Gussy smiled and did a little curtsy in her seat.

“This man who lives solely on paper, Nicholas Demus? He also sits on the board of a charity named the Ambrosia Fund which, according to reputable sources, gives away exactly zero dollars each year.”

“How?”

“What do you mean ‘how?’ It’s very easy not to give away money. Almost as easy as not growing corn.”

“How are they a charity if they don’t give any money away?”

“Gussy, you do realize by ‘charity’ that I was referring to the legal status of the organization?”

“This is a scam, too?”

“All of it. Nothing I’ve discovered actually exists.”

“Nothing’s simple,” Gussy said.

“Of course not. You’re in a bookstore. Stories are complicated in bookstores. If we were in your movie theater, then things would be simple.”

“Plep.”

“Thank you for your support,” Mr. Venable said to the cat, and then gave her another careful scritchy-scratch.

“Ambrosia Fund.”

“Yes. The Ambrosia Fund, whose operating costs match their donations every single year, shares a mailing address with a pet shop in C—–a City called Kitty’s Kitties. And that, Miss Incandescente-Ponui, is owned by a man who actually exists named Tomas Valenzuela.”

Gussy had leaned almost all the way forward on her chair.

“Wow!”

She thought for a second.

“Who’s that?”

“I have no idea. Which is why we have to break into Town Hall again.”

“Awesome.
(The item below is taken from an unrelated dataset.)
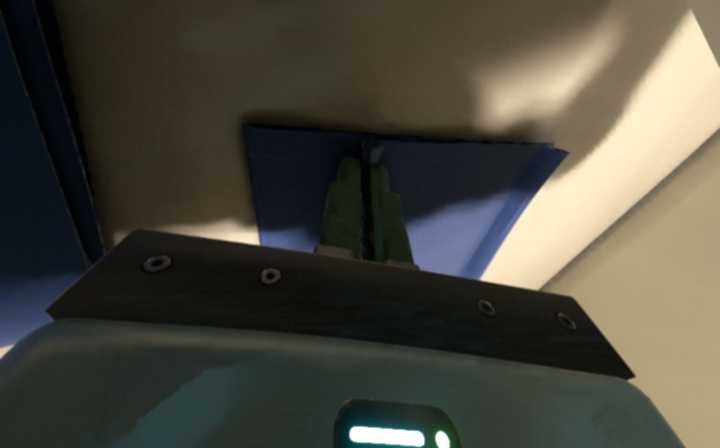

Lemme go home and change.”

Mr. Venable stood up and buttoned the coat of his usual suit.

“There’s no time for that, Gussy. That insane woman and her ghost mercenary are currently manning the barricades. Womanning the barricades. Ghosting the barricades. Whatever, all three, you know what I mean. Legal options have been exhausted. There’s not even anyone left to bribe, Gussy. The top of the mountain has hit rock bottom, and there is going to be a war. If–and please hear my ‘if’–there is the slightest chance of de-escalation, then it will be through intelligence, not belligerence. But the belligerents are ansty.”

Mr. Venable did not plan on ending his speech in a heroic pose, but he had his chest thrust out and a finger down on the desk like he had found the meaning of life in a book that a cat was sitting on.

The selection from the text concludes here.